Essential security guidelines for plugin developers — webhook verification, secret management, scope minimization, input validation, and token handling.

Security mistakes in plugins affect real merchants and their customers. Follow these practices before submitting your plugin for review.

1. Always verify webhook signatures

Never process an incoming webhook without first verifying its HMAC signature. An unverified webhook can be replayed or forged.

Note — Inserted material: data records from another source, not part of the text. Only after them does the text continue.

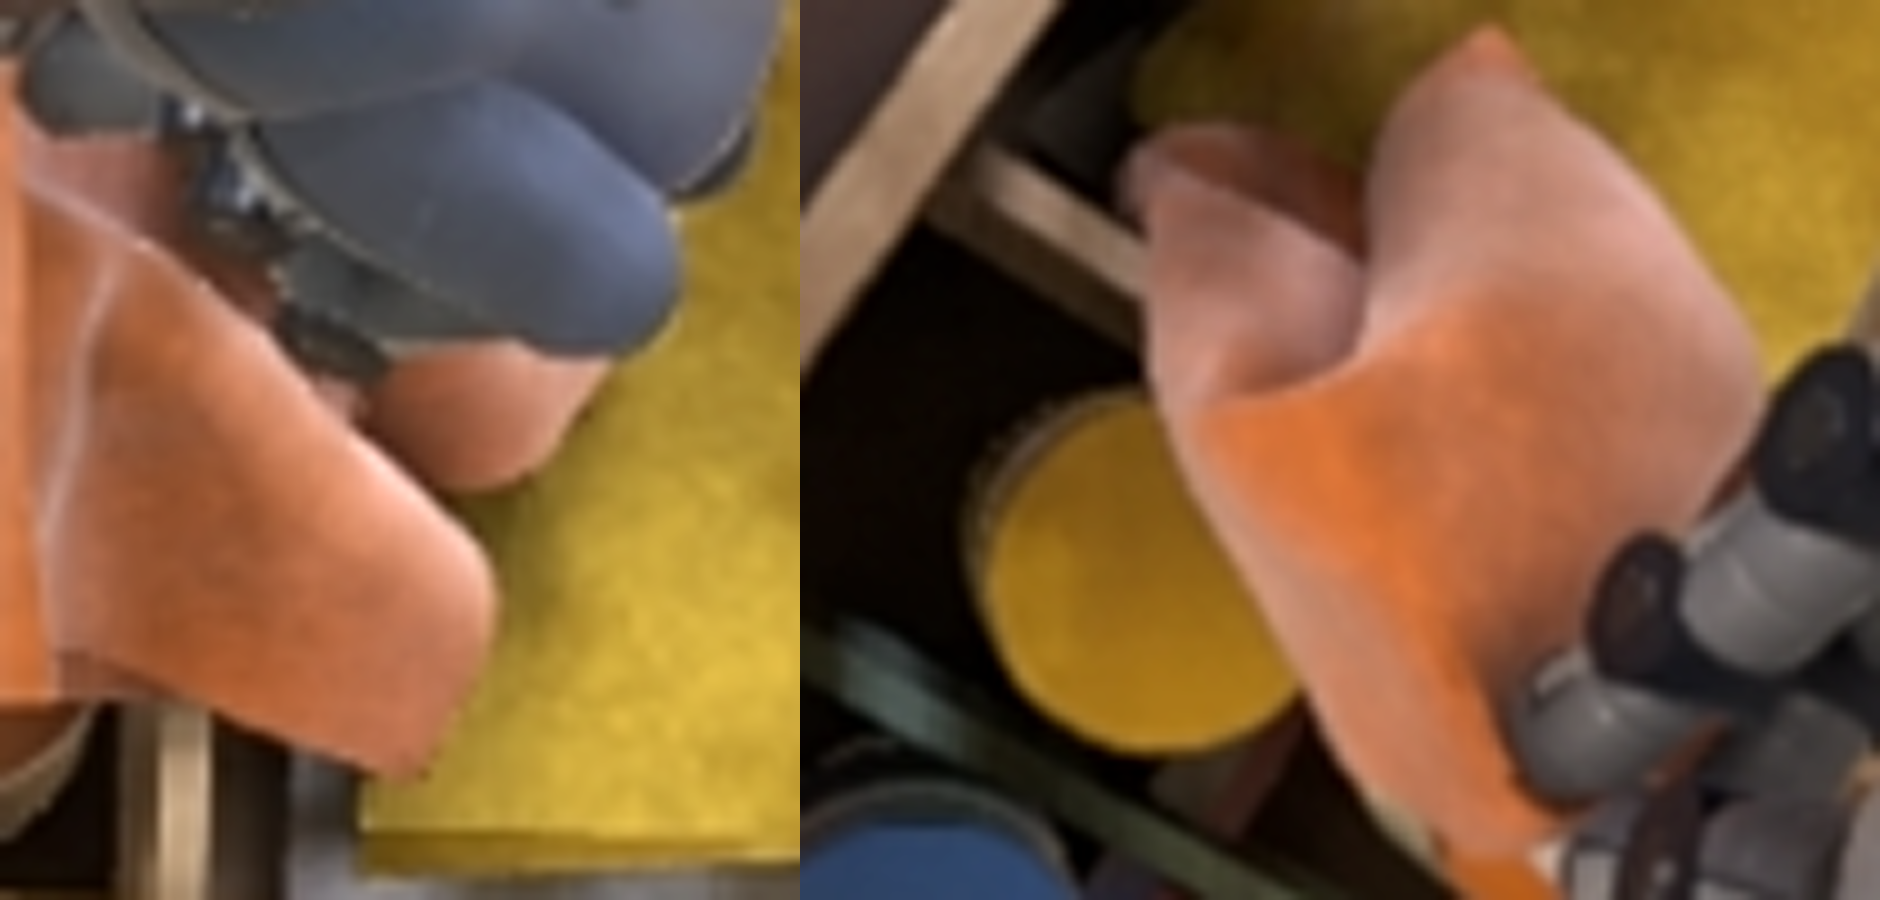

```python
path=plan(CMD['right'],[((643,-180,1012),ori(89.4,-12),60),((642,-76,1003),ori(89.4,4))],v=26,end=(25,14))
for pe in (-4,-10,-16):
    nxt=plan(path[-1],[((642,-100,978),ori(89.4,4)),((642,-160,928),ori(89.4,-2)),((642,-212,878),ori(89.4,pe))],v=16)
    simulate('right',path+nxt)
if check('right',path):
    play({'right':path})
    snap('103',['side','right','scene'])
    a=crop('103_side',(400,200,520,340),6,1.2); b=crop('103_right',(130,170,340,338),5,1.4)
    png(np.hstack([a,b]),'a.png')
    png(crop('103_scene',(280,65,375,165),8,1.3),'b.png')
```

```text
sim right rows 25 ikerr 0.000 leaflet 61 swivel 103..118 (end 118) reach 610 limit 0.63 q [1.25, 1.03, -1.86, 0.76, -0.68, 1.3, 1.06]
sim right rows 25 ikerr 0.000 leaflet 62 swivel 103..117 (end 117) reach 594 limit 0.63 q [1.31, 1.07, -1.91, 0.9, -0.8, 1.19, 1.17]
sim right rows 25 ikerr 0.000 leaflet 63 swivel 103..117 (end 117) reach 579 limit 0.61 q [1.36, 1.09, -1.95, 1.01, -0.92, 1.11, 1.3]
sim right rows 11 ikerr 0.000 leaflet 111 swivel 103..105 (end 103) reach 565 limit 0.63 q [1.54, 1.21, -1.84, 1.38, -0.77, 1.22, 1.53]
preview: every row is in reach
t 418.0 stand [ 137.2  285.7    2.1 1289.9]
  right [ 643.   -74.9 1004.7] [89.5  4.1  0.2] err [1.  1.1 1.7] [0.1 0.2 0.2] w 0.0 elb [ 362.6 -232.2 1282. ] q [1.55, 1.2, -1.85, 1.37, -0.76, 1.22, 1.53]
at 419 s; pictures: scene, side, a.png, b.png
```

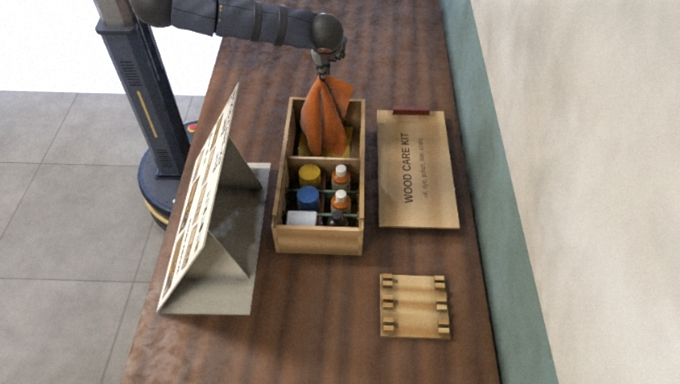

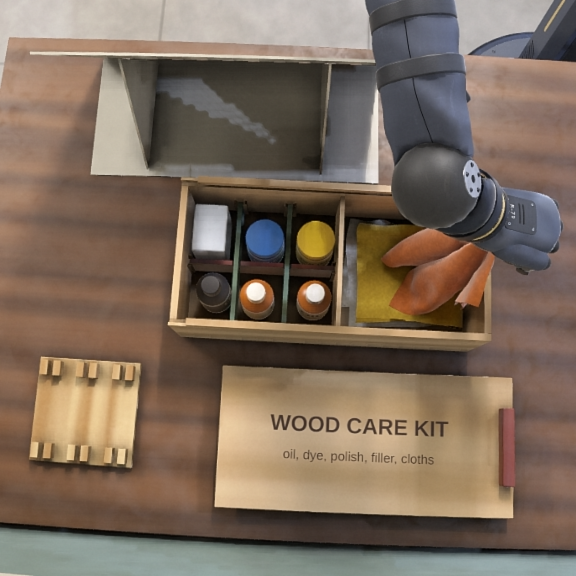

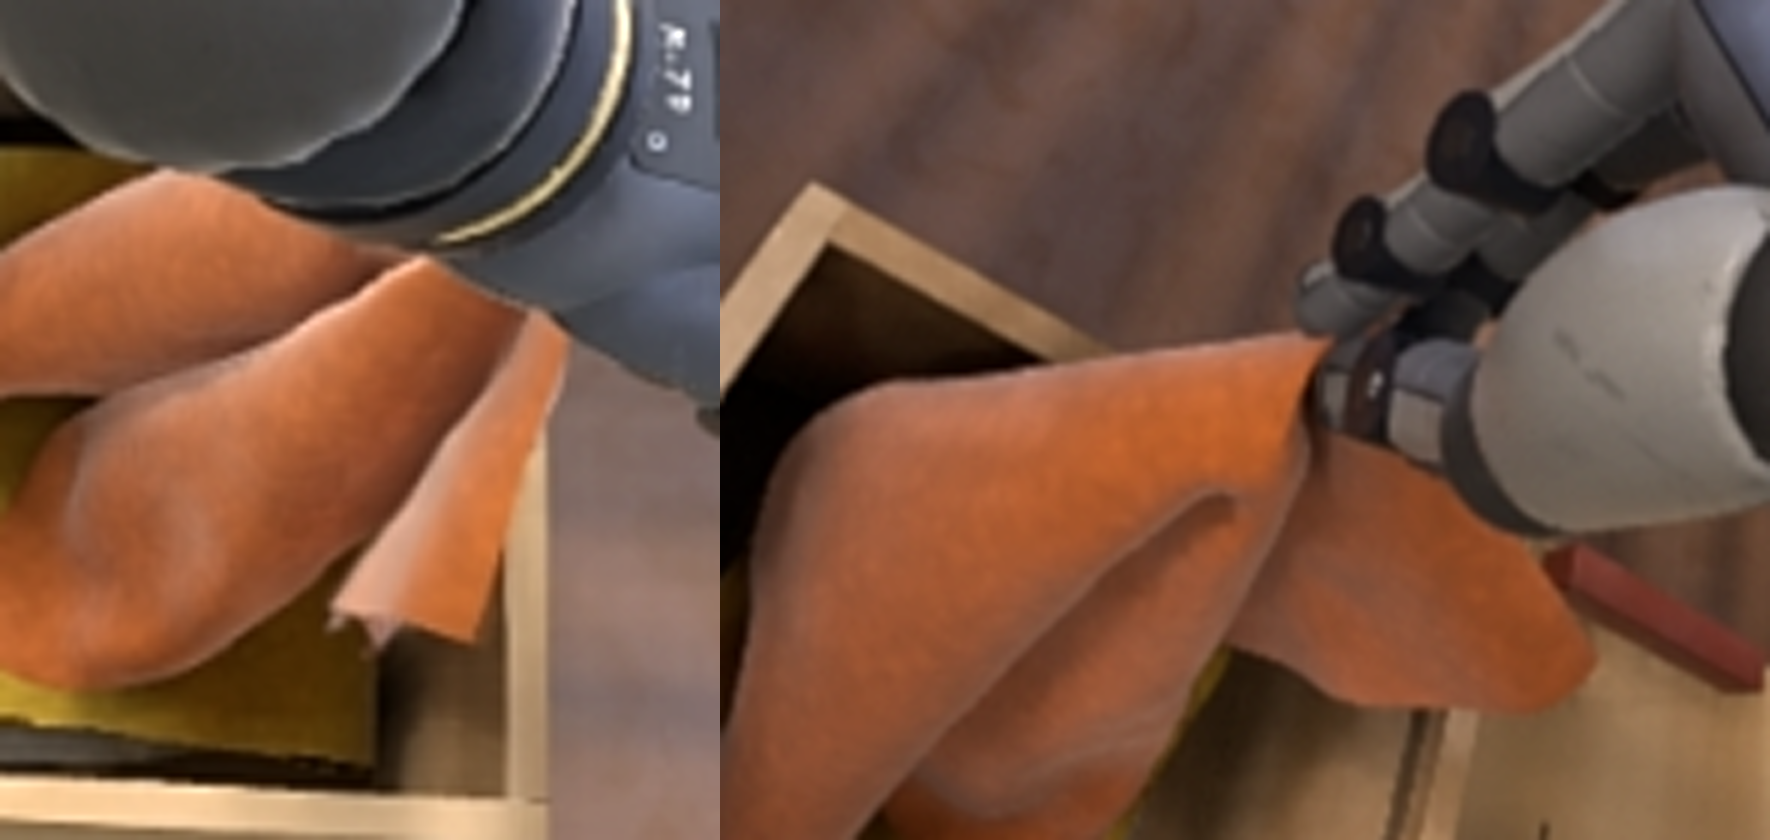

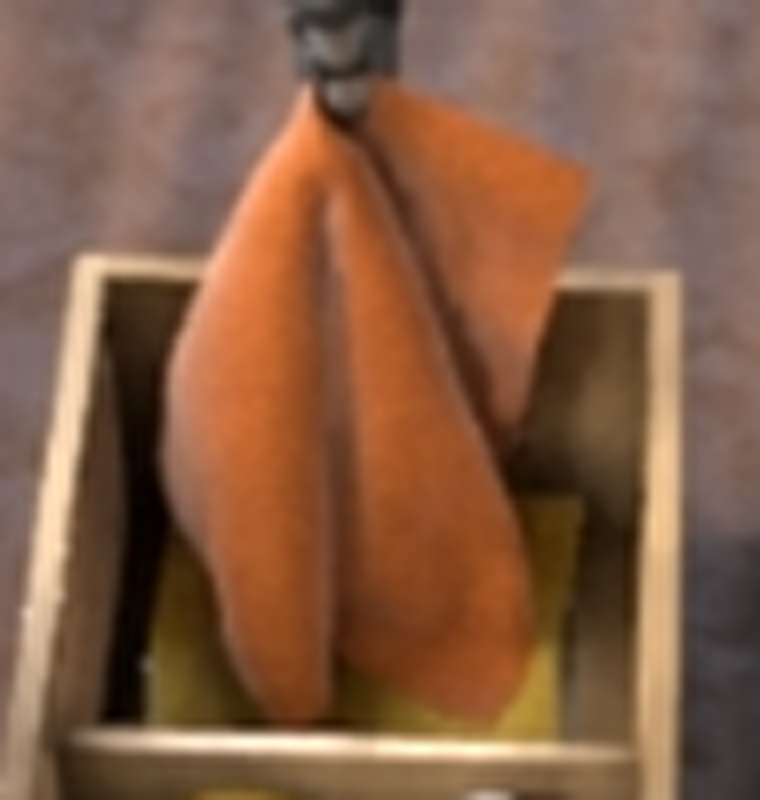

import { verifyWebhook } from "@whatalo/plugin-sdk/webhooks";

export async function POST(request: Request) {
  const payload = await request.text();
  const signature = request.headers.get("x-whatalo-hmac-sha256") ?? "";

  const isValid = verifyWebhook({ payload, signature, secret: process.env.WHATALO_CLIENT_SECRET! });
  if (!isValid) {
    return new Response("Invalid signature", { status: 401 });
  }

  // Safe to process payload here
}

Use the enhanced template verifier for replay protection — it rejects requests with a timestamp outside a 300-second window.

2. Protect your client secret

Your client secret authenticates your plugin to the platform. Exposing it is equivalent to handing over your plugin's identity.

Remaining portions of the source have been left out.